Whitmire approached council last month after heavy rains and council decided that the town would clean up Whitmire’s yard and house whenever spills occurred. The town has applied for a grant to replace the sewer line along East Howard Street, which has been estimated at more than $600,000.
Council members expressed concern last week that Whitmire’s yard had not yet been cleaned.
Tryon Public Works Director Joel Burrell said engineer John Hollifield visited the area to see what could be done to help the situation. Burrell said they looked to see if a ditch could be dug to the creek, but the town was advised by the N.C. Department of Environment and Natural Resources (DENR) to put a three-foot riser on the lid of the manhole and cap it.
“(Whitmire) should not have overflow on that manhole but there is potential it will go in her house,” Burrell said.
Last month the town said it would clean up any spills occurring at Whitmire’s home and said if multiple backflow units need to be installed the town would do so in an attempt to stop backflow into her home. Whitmire has detailed graphic occurrences over the past couple of years of sewage backing up into her bathtub and toilet paper and sewage running in her front yard following heavy rains.
“If they put the backflow in, it might work, it might not,” Whitmire said. “It’s going to come (in the house).”
Council members were again sympathetic to Whitmire, saying they hate she has to live in that house.
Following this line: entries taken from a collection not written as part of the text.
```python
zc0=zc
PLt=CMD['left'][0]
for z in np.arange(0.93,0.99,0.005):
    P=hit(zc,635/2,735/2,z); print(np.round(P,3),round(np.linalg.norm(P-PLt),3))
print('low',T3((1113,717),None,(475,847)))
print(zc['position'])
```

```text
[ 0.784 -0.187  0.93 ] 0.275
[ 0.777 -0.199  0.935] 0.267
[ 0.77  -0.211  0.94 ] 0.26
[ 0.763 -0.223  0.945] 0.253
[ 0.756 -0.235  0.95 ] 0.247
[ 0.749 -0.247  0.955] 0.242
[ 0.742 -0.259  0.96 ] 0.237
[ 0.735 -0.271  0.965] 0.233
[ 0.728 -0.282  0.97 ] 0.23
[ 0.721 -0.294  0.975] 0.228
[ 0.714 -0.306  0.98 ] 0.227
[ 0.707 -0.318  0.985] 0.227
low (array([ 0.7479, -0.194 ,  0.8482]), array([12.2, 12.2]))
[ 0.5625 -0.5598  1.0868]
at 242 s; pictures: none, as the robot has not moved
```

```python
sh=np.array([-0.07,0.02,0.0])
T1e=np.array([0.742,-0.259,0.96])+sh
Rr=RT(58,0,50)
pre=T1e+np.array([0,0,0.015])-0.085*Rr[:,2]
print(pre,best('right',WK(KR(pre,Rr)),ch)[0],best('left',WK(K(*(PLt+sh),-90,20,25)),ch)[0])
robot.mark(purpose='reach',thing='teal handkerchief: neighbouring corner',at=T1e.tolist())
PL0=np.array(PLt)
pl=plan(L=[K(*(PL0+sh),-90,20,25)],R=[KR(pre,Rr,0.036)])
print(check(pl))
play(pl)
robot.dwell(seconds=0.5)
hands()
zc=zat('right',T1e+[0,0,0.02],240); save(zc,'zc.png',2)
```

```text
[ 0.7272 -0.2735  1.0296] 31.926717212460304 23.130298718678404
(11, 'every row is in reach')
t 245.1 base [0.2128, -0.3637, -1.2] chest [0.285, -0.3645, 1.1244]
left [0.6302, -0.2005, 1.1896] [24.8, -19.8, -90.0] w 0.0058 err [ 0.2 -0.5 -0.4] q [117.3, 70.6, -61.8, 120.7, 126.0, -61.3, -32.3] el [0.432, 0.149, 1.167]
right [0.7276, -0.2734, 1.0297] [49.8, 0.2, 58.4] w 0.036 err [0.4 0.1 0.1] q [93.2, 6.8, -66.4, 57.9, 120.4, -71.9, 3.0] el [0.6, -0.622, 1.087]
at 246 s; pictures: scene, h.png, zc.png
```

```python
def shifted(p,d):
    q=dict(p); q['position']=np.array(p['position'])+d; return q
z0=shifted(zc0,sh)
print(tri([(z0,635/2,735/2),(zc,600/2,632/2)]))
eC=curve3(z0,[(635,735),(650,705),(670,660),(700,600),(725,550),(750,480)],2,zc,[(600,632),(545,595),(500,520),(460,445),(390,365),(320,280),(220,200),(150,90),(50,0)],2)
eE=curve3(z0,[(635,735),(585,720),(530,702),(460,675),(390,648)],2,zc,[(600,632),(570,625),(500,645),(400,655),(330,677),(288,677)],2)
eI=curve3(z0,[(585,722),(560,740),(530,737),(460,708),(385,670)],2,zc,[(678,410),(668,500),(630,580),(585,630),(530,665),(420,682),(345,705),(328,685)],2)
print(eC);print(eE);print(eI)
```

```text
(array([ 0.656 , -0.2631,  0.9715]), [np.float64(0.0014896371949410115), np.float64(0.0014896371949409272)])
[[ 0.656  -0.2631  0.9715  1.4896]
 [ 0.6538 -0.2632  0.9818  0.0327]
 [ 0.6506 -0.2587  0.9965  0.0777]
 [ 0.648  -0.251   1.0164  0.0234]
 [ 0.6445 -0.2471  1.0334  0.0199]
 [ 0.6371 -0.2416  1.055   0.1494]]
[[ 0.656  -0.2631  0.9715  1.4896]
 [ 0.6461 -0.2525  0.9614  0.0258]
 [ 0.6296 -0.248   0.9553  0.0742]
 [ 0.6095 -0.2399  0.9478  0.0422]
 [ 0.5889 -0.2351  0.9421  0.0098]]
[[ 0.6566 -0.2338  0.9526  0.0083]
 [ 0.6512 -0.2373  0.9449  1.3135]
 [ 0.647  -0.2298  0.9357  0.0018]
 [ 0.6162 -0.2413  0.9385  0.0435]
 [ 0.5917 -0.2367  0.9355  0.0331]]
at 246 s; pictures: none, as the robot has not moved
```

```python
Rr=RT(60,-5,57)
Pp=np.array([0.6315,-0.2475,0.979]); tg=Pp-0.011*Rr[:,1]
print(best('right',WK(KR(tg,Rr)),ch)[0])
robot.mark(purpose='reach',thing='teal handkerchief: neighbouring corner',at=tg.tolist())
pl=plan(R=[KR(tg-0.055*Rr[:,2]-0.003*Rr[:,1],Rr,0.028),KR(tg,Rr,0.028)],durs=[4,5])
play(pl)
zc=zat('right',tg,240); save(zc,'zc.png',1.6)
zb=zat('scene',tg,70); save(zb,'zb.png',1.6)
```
“It sounds like our people need to do what it takes,” said Tryon Mayor Alan Peoples. “I’m sorry you have to live there. We can fix your yard.”
Councilman Doug Arbogast agreed. He said the town needs to do the clean-up the next day no matter what it costs.
“If it was my house or your house we would want something done,” Miller said.
Miller also mentioned the town has an ordinance that fines people if raw sewage is spilling on the ground, so the town is not adhering to its own ordinance.
Tonya Glover, Whitmire’s daughter, said in the summer, they cannot have family over to her mom’s house because it smells like urine.
“We take our shoes off every time we go into her house,” Glover said. “All of East Howard Street smells like sewage.”